Adobe announced its new experimental tool, Project Voco, at the latest MAX Conference in San Diego, California. It allows voice conversion, editing of speech and creating recordings easily. It even allows users to add words someone did not say into recordings.
Adobe Project Voco Latest News & Update: How Does It Work?
Project VoCo is the product formed from the collaboration of Adobe Research and Princeton University. According to Techcrunch, in Project VoCo, users just need about 20 minutes of voice samples from a speaker. The audio application analyzes the given speech and understands the makeup of the speaker's voice. It breaks the sound down into phonemes and transcribes it. Users can now utilize the created voice models to create an all-new recording.
Editing the speech is also possible through the voice models created by Project VoCo. When the fake recording is compared to the actual recording, people will have a hard time distinguishing which is true.

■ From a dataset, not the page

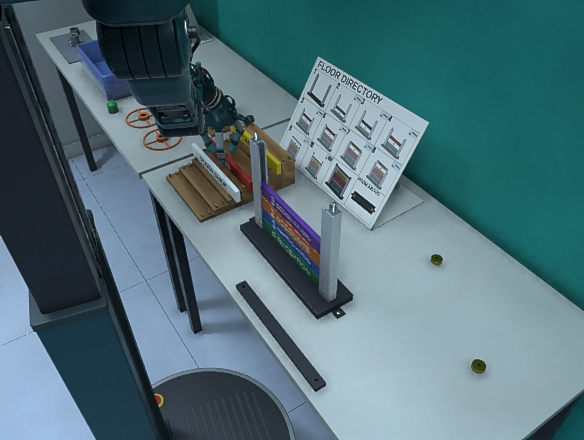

Project VoCo that is based on voice conversion is not based on the technology for traditional speech synthesis. Hence, there is no need for manual intervention. Users do not need to set timestamps and other things just like the traditional one. They can correct auto-generated transcript for improved synthesis and let algorithms help in the process.

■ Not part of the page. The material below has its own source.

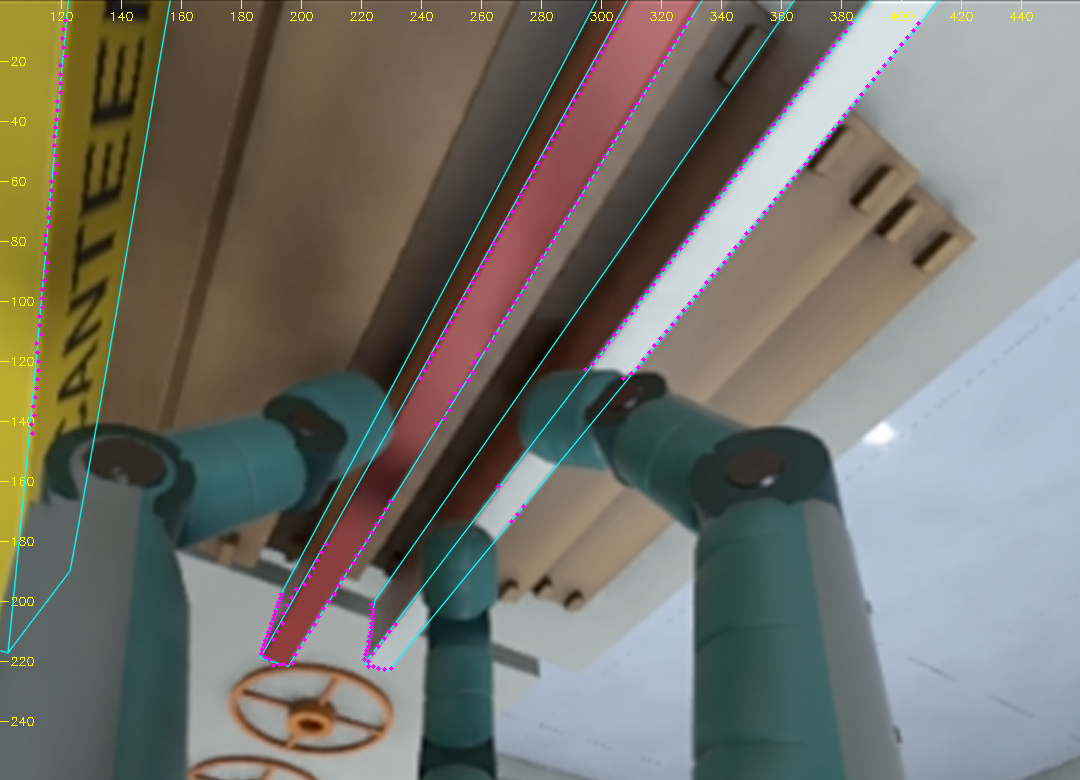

According to The Verge, Adobe developer Zeyu Jin says that the Project VoCo acts like a Photoshop for audio. It has the ability to add words or sentences that someone did not say or not originally found in the audio file. It can even be used to generate words using the given voice record of the speaker.
Adobe Latest News & Update: Benefits Of Project VoCo
Project VoCo benefits users as it can add lacking words or replace mistaken words in someone's speech. This can be used to polish clips and clean up voice recordings and podcasts. Adobe also announced two new projects for editing. It includes Project Quick Layout for editing print layouts easily and Project Clover for VR editing.